During the meeting, Javier Aranda, CEO of Martín Aranda, met with Omar Bouzouada, Director-General of the APII, to discuss potential investment opportunities. “The company aims to develop a production unit in Tunisia to benefit from the country’s skilled workforce and strategic location,” the APII said in a statement.
Tunisia, located in the heart of the Mediterranean, offers strong competitive advantages for textile manufacturing — including proximity to European markets, qualified labor, and an established industrial base.
Attractive Incentives for Foreign Investors
According to the Tunisian Textile and Clothing Federation (FTTH), the textile and apparel sector employs around 160,000 workers and includes over 1,500 companies, contributing approximately 18% of Tunisia’s industrial exports in 2024.
The Tunisian government continues to encourage foreign investments through generous fiscal and financial incentives, particularly in less developed inland regions.
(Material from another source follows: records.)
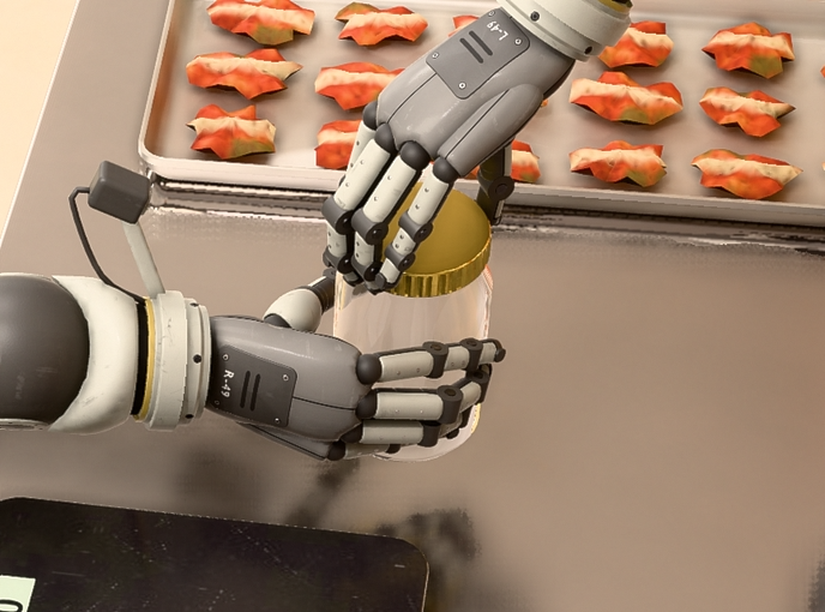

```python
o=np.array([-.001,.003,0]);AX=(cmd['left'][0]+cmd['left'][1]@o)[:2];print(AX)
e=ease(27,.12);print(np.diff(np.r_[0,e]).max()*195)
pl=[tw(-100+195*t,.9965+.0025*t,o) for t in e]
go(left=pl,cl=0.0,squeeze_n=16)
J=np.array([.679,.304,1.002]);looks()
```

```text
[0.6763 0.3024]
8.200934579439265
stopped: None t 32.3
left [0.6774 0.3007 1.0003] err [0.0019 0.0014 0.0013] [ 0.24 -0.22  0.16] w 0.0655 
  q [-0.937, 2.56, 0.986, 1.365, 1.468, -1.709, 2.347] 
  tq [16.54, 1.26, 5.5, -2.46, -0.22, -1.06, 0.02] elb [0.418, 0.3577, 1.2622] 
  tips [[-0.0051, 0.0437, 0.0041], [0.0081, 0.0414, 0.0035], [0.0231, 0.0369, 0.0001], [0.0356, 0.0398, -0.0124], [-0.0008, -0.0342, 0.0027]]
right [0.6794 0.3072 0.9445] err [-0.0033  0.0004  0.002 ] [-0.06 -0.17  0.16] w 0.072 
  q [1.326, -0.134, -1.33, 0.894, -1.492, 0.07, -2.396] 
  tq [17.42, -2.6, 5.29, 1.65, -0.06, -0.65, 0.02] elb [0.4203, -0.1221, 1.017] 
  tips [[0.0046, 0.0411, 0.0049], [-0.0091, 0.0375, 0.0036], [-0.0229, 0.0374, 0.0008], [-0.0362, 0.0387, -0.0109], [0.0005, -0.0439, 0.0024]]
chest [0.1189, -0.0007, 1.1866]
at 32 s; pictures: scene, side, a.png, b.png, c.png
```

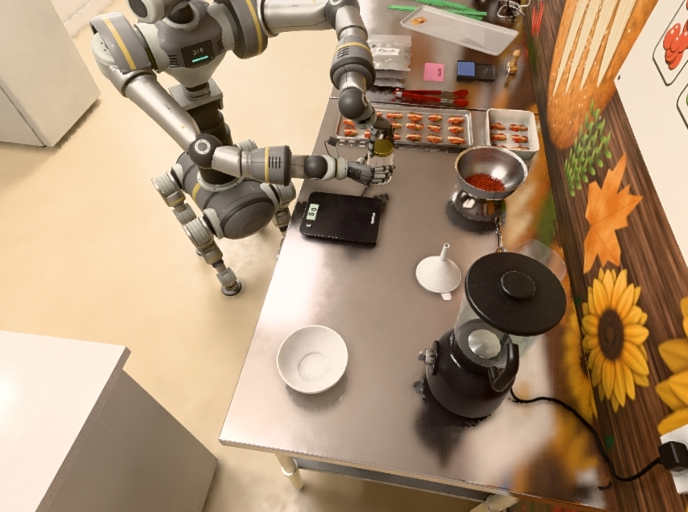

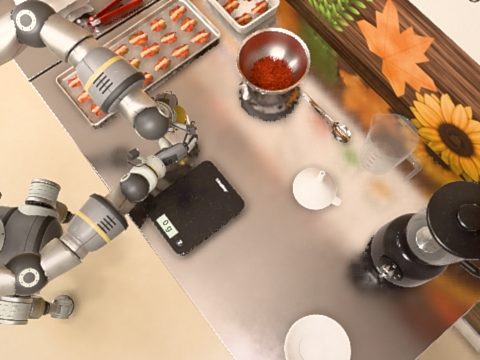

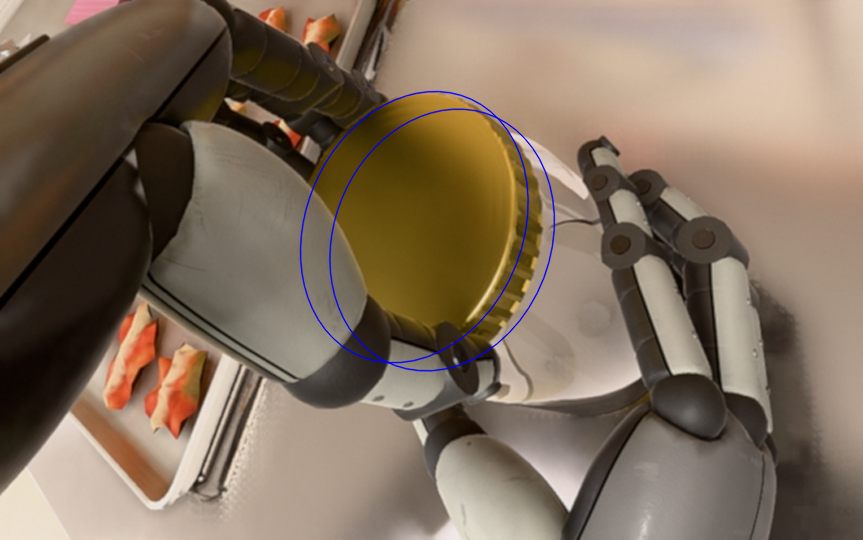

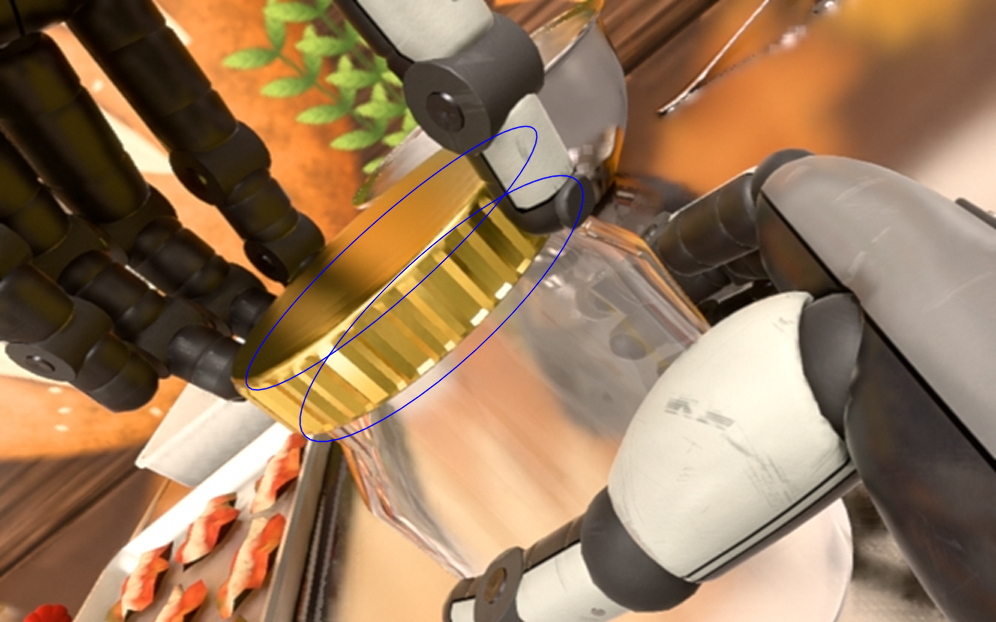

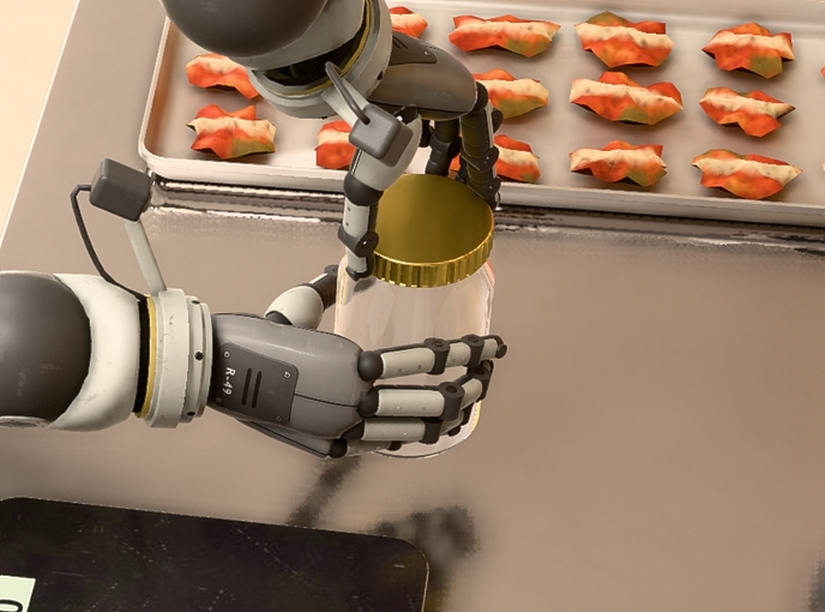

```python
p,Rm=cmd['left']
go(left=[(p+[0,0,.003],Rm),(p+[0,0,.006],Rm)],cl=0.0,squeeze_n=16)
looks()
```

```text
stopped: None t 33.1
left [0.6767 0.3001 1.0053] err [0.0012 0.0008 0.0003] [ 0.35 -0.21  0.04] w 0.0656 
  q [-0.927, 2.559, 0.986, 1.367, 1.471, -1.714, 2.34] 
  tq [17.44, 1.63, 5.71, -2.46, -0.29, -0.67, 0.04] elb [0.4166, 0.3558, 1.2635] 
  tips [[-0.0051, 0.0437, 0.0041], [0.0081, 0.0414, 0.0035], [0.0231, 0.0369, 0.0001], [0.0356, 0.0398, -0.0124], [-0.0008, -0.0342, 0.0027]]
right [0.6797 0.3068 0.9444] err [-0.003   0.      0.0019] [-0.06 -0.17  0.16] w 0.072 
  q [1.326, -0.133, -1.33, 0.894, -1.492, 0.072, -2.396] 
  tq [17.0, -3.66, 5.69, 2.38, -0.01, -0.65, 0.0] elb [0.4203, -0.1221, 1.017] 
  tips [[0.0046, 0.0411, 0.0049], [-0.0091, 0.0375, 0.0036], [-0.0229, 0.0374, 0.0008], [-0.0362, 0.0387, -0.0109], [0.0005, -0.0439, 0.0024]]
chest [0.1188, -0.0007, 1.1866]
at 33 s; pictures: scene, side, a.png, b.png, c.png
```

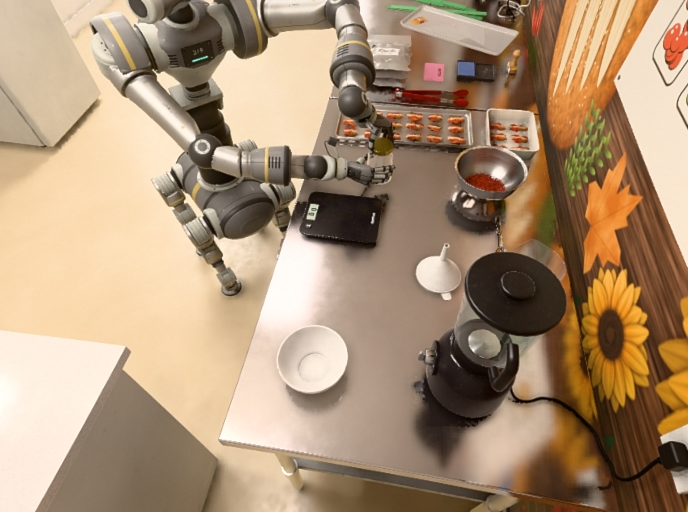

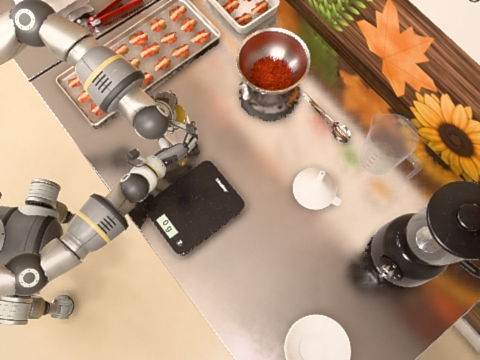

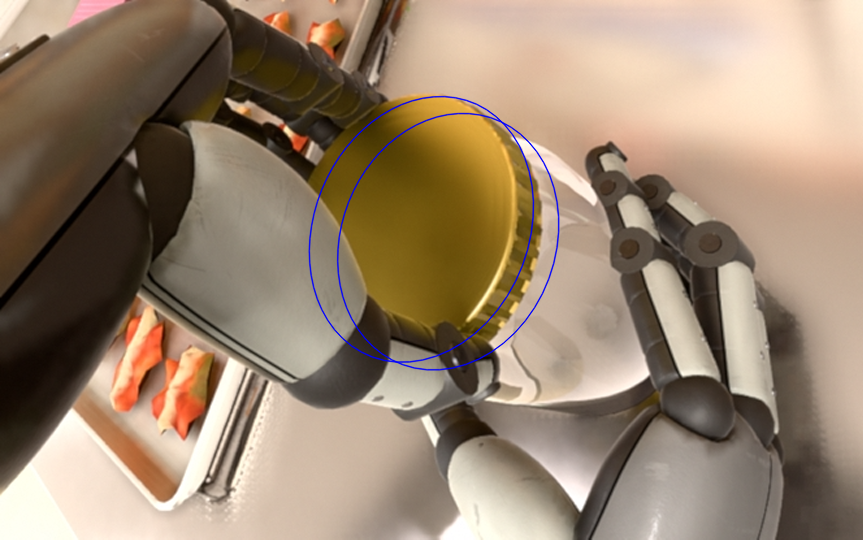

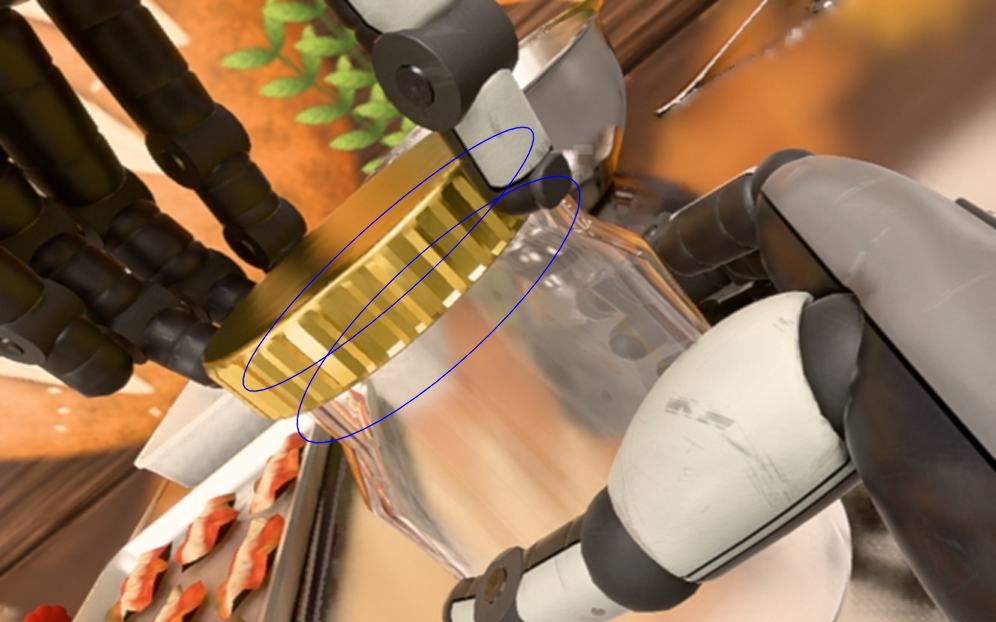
These include:
- Investment grants of up to 30% of project costs
- Corporate tax exemptions for 5–10 years, followed by a reduced 10% rate
- Full exemption from employer social security contributions for up to a decade
Such policies aim to boost industrial development, promote job creation, and enhance export competitiveness across the textile value chain.
A Step Toward Regional Integration
Martín Aranda’s expansion into Tunisia reflects the growing trend of European textile companies relocating or diversifying production to North Africa to improve cost-efficiency and supply-chain resilience.
Founded in 1965, Martín Aranda specializes in baby and children’s clothing and operates an extensive retail network across Spain, Portugal, Italy, France, Mexico, and Peru.
stablishing a production unit in Tunisia will not only strengthen its manufacturing capacity but also position the brand closer to both European and African markets.
This investment is expected to foster deeper industrial cooperation between Spain and Tunisia, highlighting Tunisia’s continued rise as a competitive hub for textile and garment production in the Mediterranean region.